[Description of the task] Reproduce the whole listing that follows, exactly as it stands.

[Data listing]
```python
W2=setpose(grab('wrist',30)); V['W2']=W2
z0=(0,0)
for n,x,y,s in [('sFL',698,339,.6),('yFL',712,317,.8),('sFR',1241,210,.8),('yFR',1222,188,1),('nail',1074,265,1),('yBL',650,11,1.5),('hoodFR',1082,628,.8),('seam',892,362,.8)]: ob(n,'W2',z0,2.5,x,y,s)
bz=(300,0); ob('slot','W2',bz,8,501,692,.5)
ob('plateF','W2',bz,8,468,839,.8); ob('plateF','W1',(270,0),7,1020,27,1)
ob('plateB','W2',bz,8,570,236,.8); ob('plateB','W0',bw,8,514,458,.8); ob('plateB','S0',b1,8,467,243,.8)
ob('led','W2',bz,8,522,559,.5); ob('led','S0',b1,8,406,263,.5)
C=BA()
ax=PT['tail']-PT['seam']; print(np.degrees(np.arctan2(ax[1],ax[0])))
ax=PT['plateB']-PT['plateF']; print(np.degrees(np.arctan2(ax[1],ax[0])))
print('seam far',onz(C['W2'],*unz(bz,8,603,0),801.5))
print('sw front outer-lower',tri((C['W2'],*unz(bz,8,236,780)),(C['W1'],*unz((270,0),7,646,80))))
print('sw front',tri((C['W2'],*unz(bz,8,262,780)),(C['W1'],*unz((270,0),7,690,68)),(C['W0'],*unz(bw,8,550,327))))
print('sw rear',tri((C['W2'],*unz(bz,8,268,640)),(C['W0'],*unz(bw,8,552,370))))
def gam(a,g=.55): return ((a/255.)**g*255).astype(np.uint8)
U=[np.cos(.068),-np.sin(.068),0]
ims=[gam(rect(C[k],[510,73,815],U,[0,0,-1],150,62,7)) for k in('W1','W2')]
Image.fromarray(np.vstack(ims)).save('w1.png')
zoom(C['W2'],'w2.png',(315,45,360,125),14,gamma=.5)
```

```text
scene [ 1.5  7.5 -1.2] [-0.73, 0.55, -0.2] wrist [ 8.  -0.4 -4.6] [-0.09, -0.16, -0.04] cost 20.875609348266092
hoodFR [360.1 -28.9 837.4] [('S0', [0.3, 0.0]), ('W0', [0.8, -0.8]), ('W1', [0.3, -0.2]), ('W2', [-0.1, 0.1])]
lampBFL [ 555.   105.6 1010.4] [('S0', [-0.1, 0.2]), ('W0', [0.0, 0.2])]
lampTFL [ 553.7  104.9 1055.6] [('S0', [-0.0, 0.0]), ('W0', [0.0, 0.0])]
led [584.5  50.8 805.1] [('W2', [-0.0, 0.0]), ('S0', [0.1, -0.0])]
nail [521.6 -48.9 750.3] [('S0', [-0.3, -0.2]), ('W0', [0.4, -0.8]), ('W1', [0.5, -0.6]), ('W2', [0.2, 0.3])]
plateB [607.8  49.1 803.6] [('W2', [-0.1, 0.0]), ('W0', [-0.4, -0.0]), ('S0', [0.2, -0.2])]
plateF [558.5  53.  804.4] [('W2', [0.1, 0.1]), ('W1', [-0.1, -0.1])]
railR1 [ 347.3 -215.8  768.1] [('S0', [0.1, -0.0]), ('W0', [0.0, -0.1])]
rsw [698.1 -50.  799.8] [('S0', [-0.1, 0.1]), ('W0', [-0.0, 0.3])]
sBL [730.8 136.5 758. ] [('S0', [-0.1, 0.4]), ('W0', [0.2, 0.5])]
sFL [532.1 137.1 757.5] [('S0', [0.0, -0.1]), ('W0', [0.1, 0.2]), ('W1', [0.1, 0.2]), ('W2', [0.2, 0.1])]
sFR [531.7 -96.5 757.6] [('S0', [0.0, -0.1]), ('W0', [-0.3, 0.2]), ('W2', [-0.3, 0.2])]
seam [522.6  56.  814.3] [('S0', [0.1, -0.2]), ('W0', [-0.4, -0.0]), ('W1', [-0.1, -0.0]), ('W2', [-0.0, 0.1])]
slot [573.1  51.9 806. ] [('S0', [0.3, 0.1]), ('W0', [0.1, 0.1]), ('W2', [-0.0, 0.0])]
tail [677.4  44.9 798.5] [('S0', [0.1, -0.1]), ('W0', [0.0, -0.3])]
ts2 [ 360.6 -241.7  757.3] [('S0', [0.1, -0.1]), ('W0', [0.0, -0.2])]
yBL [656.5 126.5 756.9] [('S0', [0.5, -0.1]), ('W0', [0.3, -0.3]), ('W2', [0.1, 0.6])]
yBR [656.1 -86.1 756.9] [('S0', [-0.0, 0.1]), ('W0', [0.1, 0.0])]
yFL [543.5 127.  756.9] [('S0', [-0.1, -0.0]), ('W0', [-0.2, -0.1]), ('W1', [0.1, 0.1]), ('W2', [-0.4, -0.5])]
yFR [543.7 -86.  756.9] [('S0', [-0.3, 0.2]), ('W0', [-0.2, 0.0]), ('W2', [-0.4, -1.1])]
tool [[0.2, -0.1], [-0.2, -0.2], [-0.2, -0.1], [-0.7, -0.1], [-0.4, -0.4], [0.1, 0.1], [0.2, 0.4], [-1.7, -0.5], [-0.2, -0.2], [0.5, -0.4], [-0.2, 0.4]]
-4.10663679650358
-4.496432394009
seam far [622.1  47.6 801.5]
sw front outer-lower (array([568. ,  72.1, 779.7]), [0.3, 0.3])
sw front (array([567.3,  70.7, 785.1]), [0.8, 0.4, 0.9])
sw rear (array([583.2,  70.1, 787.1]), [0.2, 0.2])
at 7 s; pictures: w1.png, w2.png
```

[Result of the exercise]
```python
W2=setpose(grab('wrist',30)); V['W2']=W2
z0=(0,0)
for n,x,y,s in [('sFL',698,339,.6),('yFL',712,317,.8),('sFR',1241,210,.8),('yFR',1222,188,1),('nail',1074,265,1),('yBL',650,11,1.5),('hoodFR',1082,628,.8),('seam',892,362,.8)]: ob(n,'W2',z0,2.5,x,y,s)
bz=(300,0); ob('slot','W2',bz,8,501,692,.5)
ob('plateF','W2',bz,8,468,839,.8); ob('plateF','W1',(270,0),7,1020,27,1)
ob('plateB','W2',bz,8,570,236,.8); ob('plateB','W0',bw,8,514,458,.8); ob('plateB','S0',b1,8,467,243,.8)
ob('led','W2',bz,8,522,559,.5); ob('led','S0',b1,8,406,263,.5)
C=BA()
ax=PT['tail']-PT['seam']; print(np.degrees(np.arctan2(ax[1],ax[0])))
ax=PT['plateB']-PT['plateF']; print(np.degrees(np.arctan2(ax[1],ax[0])))
print('seam far',onz(C['W2'],*unz(bz,8,603,0),801.5))
print('sw front outer-lower',tri((C['W2'],*unz(bz,8,236,780)),(C['W1'],*unz((270,0),7,646,80))))
print('sw front',tri((C['W2'],*unz(bz,8,262,780)),(C['W1'],*unz((270,0),7,690,68)),(C['W0'],*unz(bw,8,550,327))))
print('sw rear',tri((C['W2'],*unz(bz,8,268,640)),(C['W0'],*unz(bw,8,552,370))))
def gam(a,g=.55): return ((a/255.)**g*255).astype(np.uint8)
U=[np.cos(.068),-np.sin(.068),0]
ims=[gam(rect(C[k],[510,73,815],U,[0,0,-1],150,62,7)) for k in('W1','W2')]
Image.fromarray(np.vstack(ims)).save('w1.png')
zoom(C['W2'],'w2.png',(315,45,360,125),14,gamma=.5)
```

```text
scene [ 1.5  7.5 -1.2] [-0.73, 0.55, -0.2] wrist [ 8.  -0.4 -4.6] [-0.09, -0.16, -0.04] cost 20.875609348266092
hoodFR [360.1 -28.9 837.4] [('S0', [0.3, 0.0]), ('W0', [0.8, -0.8]), ('W1', [0.3, -0.2]), ('W2', [-0.1, 0.1])]
lampBFL [ 555.   105.6 1010.4] [('S0', [-0.1, 0.2]), ('W0', [0.0, 0.2])]
lampTFL [ 553.7  104.9 1055.6] [('S0', [-0.0, 0.0]), ('W0', [0.0, 0.0])]
led [584.5  50.8 805.1] [('W2', [-0.0, 0.0]), ('S0', [0.1, -0.0])]
nail [521.6 -48.9 750.3] [('S0', [-0.3, -0.2]), ('W0', [0.4, -0.8]), ('W1', [0.5, -0.6]), ('W2', [0.2, 0.3])]
plateB [607.8  49.1 803.6] [('W2', [-0.1, 0.0]), ('W0', [-0.4, -0.0]), ('S0', [0.2, -0.2])]
plateF [558.5  53.  804.4] [('W2', [0.1, 0.1]), ('W1', [-0.1, -0.1])]
railR1 [ 347.3 -215.8  768.1] [('S0', [0.1, -0.0]), ('W0', [0.0, -0.1])]
rsw [698.1 -50.  799.8] [('S0', [-0.1, 0.1]), ('W0', [-0.0, 0.3])]
sBL [730.8 136.5 758. ] [('S0', [-0.1, 0.4]), ('W0', [0.2, 0.5])]
sFL [532.1 137.1 757.5] [('S0', [0.0, -0.1]), ('W0', [0.1, 0.2]), ('W1', [0.1, 0.2]), ('W2', [0.2, 0.1])]
sFR [531.7 -96.5 757.6] [('S0', [0.0, -0.1]), ('W0', [-0.3, 0.2]), ('W2', [-0.3, 0.2])]
seam [522.6  56.  814.3] [('S0', [0.1, -0.2]), ('W0', [-0.4, -0.0]), ('W1', [-0.1, -0.0]), ('W2', [-0.0, 0.1])]
slot [573.1  51.9 806. ] [('S0', [0.3, 0.1]), ('W0', [0.1, 0.1]), ('W2', [-0.0, 0.0])]
tail [677.4  44.9 798.5] [('S0', [0.1, -0.1]), ('W0', [0.0, -0.3])]
ts2 [ 360.6 -241.7  757.3] [('S0', [0.1, -0.1]), ('W0', [0.0, -0.2])]
yBL [656.5 126.5 756.9] [('S0', [0.5, -0.1]), ('W0', [0.3, -0.3]), ('W2', [0.1, 0.6])]
yBR [656.1 -86.1 756.9] [('S0', [-0.0, 0.1]), ('W0', [0.1, 0.0])]
yFL [543.5 127.  756.9] [('S0', [-0.1, -0.0]), ('W0', [-0.2, -0.1]), ('W1', [0.1, 0.1]), ('W2', [-0.4, -0.5])]
yFR [543.7 -86.  756.9] [('S0', [-0.3, 0.2]), ('W0', [-0.2, 0.0]), ('W2', [-0.4, -1.1])]
tool [[0.2, -0.1], [-0.2, -0.2], [-0.2, -0.1], [-0.7, -0.1], [-0.4, -0.4], [0.1, 0.1], [0.2, 0.4], [-1.7, -0.5], [-0.2, -0.2], [0.5, -0.4], [-0.2, 0.4]]
-4.10663679650358
-4.496432394009
seam far [622.1  47.6 801.5]
sw front outer-lower (array([568. ,  72.1, 779.7]), [0.3, 0.3])
sw front (array([567.3,  70.7, 785.1]), [0.8, 0.4, 0.9])
sw rear (array([583.2,  70.1, 787.1]), [0.2, 0.2])
at 7 s; pictures: w1.png, w2.png
```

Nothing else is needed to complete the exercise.